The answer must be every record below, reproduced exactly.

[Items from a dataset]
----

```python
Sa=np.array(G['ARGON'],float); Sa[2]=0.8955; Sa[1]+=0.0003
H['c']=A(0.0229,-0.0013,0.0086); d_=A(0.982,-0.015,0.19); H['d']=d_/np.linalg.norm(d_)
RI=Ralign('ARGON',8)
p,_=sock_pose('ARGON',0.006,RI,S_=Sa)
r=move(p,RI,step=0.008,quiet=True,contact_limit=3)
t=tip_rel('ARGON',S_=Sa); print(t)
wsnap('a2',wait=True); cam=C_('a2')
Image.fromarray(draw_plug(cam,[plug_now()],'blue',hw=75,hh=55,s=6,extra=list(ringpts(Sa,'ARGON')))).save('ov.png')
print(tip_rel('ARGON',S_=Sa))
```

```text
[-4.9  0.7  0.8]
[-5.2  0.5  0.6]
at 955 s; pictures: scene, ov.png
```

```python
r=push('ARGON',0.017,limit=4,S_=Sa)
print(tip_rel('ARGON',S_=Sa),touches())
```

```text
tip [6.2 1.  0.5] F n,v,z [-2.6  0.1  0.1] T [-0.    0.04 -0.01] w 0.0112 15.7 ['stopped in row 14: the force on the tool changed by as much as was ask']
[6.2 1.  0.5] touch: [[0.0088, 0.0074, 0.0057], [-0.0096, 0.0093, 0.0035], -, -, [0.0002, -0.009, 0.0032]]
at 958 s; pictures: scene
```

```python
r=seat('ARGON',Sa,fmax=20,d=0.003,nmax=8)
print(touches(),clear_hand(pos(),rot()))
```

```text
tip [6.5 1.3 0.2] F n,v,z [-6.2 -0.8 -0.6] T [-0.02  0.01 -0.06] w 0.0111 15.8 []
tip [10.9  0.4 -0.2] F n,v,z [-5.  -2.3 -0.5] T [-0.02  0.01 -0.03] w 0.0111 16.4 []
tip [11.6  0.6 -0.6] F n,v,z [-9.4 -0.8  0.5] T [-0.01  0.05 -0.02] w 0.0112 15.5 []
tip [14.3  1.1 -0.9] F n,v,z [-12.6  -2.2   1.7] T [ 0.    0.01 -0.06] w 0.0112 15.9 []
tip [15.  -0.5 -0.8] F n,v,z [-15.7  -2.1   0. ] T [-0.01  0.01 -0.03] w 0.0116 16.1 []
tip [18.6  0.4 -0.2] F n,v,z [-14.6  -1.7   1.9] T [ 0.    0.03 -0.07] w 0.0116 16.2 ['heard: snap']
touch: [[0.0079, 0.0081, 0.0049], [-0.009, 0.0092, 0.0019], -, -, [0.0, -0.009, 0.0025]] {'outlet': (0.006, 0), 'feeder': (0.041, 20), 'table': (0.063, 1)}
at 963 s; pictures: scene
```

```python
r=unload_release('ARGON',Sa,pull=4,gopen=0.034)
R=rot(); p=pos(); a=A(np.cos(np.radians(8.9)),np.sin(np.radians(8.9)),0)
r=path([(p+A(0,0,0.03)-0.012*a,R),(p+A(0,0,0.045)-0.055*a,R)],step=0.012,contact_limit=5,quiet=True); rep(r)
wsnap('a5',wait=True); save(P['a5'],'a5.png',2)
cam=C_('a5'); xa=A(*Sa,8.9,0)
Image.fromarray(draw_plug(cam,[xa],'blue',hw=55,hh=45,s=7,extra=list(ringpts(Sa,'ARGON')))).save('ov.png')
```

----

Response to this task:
```python
Sa=np.array(G['ARGON'],float); Sa[2]=0.8955; Sa[1]+=0.0003
H['c']=A(0.0229,-0.0013,0.0086); d_=A(0.982,-0.015,0.19); H['d']=d_/np.linalg.norm(d_)
RI=Ralign('ARGON',8)
p,_=sock_pose('ARGON',0.006,RI,S_=Sa)
r=move(p,RI,step=0.008,quiet=True,contact_limit=3)
t=tip_rel('ARGON',S_=Sa); print(t)
wsnap('a2',wait=True); cam=C_('a2')
Image.fromarray(draw_plug(cam,[plug_now()],'blue',hw=75,hh=55,s=6,extra=list(ringpts(Sa,'ARGON')))).save('ov.png')
print(tip_rel('ARGON',S_=Sa))
```

```text
[-4.9  0.7  0.8]
[-5.2  0.5  0.6]
at 955 s; pictures: scene, ov.png
```

```python
r=push('ARGON',0.017,limit=4,S_=Sa)
print(tip_rel('ARGON',S_=Sa),touches())
```

```text
tip [6.2 1.  0.5] F n,v,z [-2.6  0.1  0.1] T [-0.    0.04 -0.01] w 0.0112 15.7 ['stopped in row 14: the force on the tool changed by as much as was ask']
[6.2 1.  0.5] touch: [[0.0088, 0.0074, 0.0057], [-0.0096, 0.0093, 0.0035], -, -, [0.0002, -0.009, 0.0032]]
at 958 s; pictures: scene
```

```python
r=seat('ARGON',Sa,fmax=20,d=0.003,nmax=8)
print(touches(),clear_hand(pos(),rot()))
```

```text
tip [6.5 1.3 0.2] F n,v,z [-6.2 -0.8 -0.6] T [-0.02  0.01 -0.06] w 0.0111 15.8 []
tip [10.9  0.4 -0.2] F n,v,z [-5.  -2.3 -0.5] T [-0.02  0.01 -0.03] w 0.0111 16.4 []
tip [11.6  0.6 -0.6] F n,v,z [-9.4 -0.8  0.5] T [-0.01  0.05 -0.02] w 0.0112 15.5 []
tip [14.3  1.1 -0.9] F n,v,z [-12.6  -2.2   1.7] T [ 0.    0.01 -0.06] w 0.0112 15.9 []
tip [15.  -0.5 -0.8] F n,v,z [-15.7  -2.1   0. ] T [-0.01  0.01 -0.03] w 0.0116 16.1 []
tip [18.6  0.4 -0.2] F n,v,z [-14.6  -1.7   1.9] T [ 0.    0.03 -0.07] w 0.0116 16.2 ['heard: snap']
touch: [[0.0079, 0.0081, 0.0049], [-0.009, 0.0092, 0.0019], -, -, [0.0, -0.009, 0.0025]] {'outlet': (0.006, 0), 'feeder': (0.041, 20), 'table': (0.063, 1)}
at 963 s; pictures: scene
```

```python
r=unload_release('ARGON',Sa,pull=4,gopen=0.034)
R=rot(); p=pos(); a=A(np.cos(np.radians(8.9)),np.sin(np.radians(8.9)),0)
r=path([(p+A(0,0,0.03)-0.012*a,R),(p+A(0,0,0.045)-0.055*a,R)],step=0.012,contact_limit=5,quiet=True); rep(r)
wsnap('a5',wait=True); save(P['a5'],'a5.png',2)
cam=C_('a5'); xa=A(*Sa,8.9,0)
Image.fromarray(draw_plug(cam,[xa],'blue',hw=55,hh=45,s=7,extra=list(ringpts(Sa,'ARGON')))).save('ov.png')
```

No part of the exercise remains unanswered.